Meta sued for $3.2 billion in UK class action lawsuit alleging Facebook exploited data
Meta, the parent company for Facebook, is being sued for £2.3 billion ($3.2 billion) in a class action lawsuit in the United Kingdom for allegedly exploiting user data.
The senior adviser to British watchdog group Financial Conduct Authority (FCA), Liza Lovdahl Gormsen, is suing Meta on behalf of people who used Facebook in the U.K. between 2015 to 2019 for allegedly making users give personal data in order to get on the platform and earning billions of dollars from the tactic, Reuters reported.
“In the 17 years since it was created, Facebook became the sole social network in the UK where you could be sure to connect with friends and family in one place,” Lovdahl Gormsen said.
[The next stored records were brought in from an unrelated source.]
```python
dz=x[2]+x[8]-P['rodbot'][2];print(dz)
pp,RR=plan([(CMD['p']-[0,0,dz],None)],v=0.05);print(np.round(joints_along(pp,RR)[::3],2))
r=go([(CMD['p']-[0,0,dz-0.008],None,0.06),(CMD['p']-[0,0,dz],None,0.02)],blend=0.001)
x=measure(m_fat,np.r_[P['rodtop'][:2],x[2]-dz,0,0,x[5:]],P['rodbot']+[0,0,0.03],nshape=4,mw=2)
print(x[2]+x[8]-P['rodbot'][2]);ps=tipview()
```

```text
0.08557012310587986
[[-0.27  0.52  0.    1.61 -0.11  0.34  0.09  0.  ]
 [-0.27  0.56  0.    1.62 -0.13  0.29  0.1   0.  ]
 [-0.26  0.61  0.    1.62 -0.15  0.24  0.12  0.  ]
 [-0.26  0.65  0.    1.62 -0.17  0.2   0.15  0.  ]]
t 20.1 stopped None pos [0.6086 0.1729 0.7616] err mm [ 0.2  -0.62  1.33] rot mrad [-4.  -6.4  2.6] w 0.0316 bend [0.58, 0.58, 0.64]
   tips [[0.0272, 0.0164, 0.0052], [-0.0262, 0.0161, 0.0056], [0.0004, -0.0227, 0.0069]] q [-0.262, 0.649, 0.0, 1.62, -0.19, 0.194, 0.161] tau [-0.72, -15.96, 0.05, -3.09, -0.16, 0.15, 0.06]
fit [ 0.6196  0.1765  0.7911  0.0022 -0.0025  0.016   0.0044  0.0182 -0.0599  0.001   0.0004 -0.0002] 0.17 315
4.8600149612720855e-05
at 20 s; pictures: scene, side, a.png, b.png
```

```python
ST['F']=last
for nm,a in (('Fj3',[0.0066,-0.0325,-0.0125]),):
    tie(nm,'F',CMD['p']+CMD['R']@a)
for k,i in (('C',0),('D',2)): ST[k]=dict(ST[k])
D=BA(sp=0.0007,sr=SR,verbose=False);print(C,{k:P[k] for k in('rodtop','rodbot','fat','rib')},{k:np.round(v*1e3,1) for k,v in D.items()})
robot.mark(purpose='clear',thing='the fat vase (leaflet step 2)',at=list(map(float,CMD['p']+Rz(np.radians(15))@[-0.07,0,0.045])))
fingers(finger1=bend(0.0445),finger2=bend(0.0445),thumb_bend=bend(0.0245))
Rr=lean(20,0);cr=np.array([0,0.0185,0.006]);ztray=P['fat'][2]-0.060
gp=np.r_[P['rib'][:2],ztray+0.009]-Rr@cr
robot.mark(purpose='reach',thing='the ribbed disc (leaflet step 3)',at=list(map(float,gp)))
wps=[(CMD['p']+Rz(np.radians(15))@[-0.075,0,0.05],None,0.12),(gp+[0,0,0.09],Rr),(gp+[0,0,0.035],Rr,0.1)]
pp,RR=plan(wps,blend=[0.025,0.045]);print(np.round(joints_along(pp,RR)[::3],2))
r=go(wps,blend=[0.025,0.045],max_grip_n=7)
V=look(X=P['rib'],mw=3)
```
“Yet, there was a dark side to Facebook; it abused its market dominance to impose unfair terms and conditions on ordinary Britons, giving it the power to exploit their personal data,” Lovdahl Gormsen added.
Lovdahl Gormsen contends Facebook’s data collection allowed them to create vast data profiles on users.
Facebook said in a statement that consumers “have meaningful control of what information they share on Meta’s platforms and who with.”
London’s Competition Appeal Tribunal will hear the case, with the firm representing Lovdahl Gormsen, Quinn Emanuel Urquhart & Sullivan, notifying Meta of the lawsuit, according to Reuters.